Rethinking Pair-Feeding Designs: Uncovering Hidden Dependencies

Pair-feeding designs are commonly used in experimental animal research to equalize food intake across groups with the main goal of isolating treatment effects from the effect of food intake on the outcome of interest. Typically, researchers implicitly assume that food intake is comparable between groups in such designs, and it is often not accounted for in the statistical analysis. However, not accounting for food intake raises the question of whether pair-feeding designs inadvertently may sometimes increase the risk of false positive results.

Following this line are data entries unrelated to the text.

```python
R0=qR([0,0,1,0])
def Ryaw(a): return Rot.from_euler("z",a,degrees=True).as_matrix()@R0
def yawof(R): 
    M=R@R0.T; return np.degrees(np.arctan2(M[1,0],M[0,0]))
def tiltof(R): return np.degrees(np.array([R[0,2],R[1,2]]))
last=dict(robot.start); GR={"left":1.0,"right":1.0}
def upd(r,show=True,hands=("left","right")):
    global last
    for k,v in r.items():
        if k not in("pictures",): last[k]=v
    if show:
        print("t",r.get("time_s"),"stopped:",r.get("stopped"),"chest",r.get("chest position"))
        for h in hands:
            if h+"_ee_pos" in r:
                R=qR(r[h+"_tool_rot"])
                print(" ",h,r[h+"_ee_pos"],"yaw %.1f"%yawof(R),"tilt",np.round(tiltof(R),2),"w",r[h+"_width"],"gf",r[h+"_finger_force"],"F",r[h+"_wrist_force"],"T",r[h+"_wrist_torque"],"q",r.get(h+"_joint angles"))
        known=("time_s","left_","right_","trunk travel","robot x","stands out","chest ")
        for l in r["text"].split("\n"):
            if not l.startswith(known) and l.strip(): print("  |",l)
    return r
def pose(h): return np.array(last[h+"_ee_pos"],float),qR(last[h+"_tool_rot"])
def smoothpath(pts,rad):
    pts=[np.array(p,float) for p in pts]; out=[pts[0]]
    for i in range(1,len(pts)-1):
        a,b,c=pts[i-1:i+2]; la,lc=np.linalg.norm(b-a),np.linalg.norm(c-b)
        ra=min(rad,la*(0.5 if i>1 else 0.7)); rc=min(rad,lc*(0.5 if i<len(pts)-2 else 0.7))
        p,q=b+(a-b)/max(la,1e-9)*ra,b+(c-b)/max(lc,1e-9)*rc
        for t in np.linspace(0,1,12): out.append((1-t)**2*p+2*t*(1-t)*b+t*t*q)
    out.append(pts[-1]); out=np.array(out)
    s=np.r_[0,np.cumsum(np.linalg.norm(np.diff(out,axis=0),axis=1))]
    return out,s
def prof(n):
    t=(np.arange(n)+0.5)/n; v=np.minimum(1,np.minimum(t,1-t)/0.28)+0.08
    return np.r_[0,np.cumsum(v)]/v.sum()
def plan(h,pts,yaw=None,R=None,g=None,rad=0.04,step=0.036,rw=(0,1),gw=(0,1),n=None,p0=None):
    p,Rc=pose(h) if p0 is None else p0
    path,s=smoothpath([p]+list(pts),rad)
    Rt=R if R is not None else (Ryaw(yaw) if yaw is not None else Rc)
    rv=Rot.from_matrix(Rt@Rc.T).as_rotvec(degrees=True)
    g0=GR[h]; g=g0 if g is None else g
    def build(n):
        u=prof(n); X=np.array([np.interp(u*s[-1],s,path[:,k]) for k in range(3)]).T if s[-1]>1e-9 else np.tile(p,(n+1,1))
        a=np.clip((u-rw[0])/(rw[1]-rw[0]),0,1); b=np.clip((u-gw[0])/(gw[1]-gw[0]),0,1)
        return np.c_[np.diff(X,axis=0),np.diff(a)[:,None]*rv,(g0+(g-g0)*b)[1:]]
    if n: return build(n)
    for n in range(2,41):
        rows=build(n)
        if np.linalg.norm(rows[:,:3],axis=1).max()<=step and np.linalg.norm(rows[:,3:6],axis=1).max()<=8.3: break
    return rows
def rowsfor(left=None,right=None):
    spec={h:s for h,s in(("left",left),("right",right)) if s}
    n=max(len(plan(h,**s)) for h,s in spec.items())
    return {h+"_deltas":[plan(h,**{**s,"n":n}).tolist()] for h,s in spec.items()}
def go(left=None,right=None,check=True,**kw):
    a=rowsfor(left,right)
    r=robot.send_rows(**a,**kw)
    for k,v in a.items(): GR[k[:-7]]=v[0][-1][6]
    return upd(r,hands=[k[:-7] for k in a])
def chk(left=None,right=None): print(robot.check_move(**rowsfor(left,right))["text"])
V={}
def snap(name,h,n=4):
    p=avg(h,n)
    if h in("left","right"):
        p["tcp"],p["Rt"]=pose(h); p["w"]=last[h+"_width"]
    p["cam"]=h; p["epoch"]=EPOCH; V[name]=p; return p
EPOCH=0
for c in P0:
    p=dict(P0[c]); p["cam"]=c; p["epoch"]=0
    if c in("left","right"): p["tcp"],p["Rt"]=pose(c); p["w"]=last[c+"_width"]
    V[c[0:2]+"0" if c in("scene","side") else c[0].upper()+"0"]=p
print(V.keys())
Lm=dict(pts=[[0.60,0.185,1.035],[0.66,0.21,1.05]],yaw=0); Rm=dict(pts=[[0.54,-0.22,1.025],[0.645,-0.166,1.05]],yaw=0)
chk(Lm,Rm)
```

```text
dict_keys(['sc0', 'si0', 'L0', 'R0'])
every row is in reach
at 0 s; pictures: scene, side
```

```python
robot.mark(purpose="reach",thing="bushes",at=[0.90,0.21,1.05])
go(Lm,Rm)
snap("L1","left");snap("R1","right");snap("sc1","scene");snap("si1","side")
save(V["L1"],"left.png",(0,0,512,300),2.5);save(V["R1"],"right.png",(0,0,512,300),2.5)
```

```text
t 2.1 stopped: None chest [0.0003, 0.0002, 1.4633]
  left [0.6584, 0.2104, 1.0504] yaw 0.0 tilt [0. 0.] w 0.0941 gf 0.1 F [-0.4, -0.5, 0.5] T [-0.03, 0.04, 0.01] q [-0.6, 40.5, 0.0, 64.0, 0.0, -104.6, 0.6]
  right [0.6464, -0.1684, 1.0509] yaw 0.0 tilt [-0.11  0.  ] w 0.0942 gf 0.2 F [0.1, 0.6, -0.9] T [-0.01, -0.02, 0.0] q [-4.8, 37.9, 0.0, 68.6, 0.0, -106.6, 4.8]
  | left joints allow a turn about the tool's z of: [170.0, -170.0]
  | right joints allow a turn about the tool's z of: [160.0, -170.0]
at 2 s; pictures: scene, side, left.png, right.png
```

A recent simulation study by Najam et al., published in Obesity (“Pair-Feeding Study Designs Can Create Biases and Inflate Type I Error Rates: A Simulation Study”), explored this very question. The study found that both individual and group pair-feeding designs could substantially inflated false positive (type I error) rates (from 12 to as high as 71%) in models that did not adjust for food intake, across various sample sizes and study durations. This inflation might be attributed to the induced differences in food intake distributions between pair-fed and non-pair-fed groups. Importantly, the study suggested that adjusting for food intake reduced false positive (type I error) rates back to the expected 5% in many of the cases studied. These methods were illustrated and the findings placed in context by reanalysis of data from a previously published pair-feeding study involving pigs subjected to heat stress and yeast supplementation. In that case, adjusting for food intake as a covariate in the statistical analysis changed the originally reported results .

This work highlights a previously unrecognized oversight in pair-feeding studies. Assuming equivalent food intake without statistical adjustment can bias treatment effect estimates and lead to excessive false positive findings under some plausible circumstances. Najam et al.’s work suggests that food intake be measured and included as a covariate in the statistical analysis. By quantifying this potential bias through simulations, Najam et al. provide researchers with valuable guidance for enhancing rigor in studies utilizing pair-feeding designs and ensure more accurate isolation of intervention effects independent of food intake.